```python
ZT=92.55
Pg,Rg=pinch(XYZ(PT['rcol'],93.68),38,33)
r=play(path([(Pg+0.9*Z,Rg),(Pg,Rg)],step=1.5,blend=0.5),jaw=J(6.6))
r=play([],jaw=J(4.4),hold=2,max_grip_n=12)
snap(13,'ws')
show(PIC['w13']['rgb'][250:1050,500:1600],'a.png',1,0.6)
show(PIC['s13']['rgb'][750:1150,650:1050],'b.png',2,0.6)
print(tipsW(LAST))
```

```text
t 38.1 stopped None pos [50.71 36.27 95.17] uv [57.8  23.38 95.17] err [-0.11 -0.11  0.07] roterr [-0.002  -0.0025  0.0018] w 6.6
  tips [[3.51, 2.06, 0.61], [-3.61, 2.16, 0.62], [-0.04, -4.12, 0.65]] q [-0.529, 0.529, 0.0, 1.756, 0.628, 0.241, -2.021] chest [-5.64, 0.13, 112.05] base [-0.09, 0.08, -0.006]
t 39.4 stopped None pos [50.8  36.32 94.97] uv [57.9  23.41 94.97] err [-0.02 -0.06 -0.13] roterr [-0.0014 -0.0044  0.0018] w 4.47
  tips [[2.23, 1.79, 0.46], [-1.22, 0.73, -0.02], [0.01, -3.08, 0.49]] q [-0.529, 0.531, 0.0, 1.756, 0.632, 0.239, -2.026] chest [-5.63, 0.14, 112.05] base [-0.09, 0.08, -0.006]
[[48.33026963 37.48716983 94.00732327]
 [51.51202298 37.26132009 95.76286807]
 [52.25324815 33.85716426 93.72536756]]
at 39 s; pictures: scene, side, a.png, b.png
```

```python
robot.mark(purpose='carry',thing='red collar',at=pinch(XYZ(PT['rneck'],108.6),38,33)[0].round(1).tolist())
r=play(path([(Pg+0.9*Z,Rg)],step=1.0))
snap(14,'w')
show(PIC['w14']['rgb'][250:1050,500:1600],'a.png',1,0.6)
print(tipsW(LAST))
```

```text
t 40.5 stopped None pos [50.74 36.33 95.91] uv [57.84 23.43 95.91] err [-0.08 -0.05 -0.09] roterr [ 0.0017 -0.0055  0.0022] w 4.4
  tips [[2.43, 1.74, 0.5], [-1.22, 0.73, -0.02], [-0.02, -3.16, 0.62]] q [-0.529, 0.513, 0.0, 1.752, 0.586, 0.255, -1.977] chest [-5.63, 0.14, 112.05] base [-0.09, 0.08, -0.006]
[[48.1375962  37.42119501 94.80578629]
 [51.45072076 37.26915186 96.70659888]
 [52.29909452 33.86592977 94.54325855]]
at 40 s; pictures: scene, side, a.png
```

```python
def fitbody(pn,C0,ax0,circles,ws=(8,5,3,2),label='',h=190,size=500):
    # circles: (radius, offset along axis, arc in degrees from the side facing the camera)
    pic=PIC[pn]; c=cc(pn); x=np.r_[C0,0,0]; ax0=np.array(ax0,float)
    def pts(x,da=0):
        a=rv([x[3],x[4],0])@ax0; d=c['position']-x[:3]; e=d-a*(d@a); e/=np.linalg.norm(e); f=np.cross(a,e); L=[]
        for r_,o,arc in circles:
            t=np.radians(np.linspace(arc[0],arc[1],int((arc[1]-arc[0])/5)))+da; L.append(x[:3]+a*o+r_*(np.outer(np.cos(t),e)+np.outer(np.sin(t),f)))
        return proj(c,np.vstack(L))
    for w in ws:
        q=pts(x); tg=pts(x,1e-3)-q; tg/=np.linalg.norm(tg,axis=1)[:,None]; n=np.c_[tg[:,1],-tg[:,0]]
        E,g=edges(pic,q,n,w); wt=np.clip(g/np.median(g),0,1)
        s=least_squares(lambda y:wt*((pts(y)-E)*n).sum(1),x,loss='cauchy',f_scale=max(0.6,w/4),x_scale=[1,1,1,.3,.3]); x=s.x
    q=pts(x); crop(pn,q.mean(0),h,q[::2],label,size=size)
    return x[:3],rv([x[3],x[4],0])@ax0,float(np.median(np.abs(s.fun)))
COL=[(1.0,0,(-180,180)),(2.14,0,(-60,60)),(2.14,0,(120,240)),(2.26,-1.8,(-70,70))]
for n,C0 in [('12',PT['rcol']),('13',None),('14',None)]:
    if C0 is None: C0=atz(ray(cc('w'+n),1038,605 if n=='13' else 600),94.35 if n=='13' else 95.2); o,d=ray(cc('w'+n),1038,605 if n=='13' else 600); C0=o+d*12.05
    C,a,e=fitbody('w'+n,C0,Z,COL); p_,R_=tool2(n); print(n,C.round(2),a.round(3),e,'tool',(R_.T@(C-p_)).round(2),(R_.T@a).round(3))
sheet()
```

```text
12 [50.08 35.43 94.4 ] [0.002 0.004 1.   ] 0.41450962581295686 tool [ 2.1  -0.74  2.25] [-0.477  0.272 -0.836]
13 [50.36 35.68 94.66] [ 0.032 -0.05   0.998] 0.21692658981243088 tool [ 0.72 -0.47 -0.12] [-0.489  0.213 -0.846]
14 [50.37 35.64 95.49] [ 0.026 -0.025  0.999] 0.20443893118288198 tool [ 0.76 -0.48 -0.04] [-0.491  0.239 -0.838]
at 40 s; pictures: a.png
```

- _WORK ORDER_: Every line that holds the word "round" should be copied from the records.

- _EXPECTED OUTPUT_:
robot.mark(purpose='carry',thing='red collar',at=pinch(XYZ(PT['rneck'],108.6),38,33)[0].round(1).tolist())
    C,a,e=fitbody('w'+n,C0,Z,COL); p_,R_=tool2(n); print(n,C.round(2),a.round(3),e,'tool',(R_.T@(C-p_)).round(2),(R_.T@a).round(3))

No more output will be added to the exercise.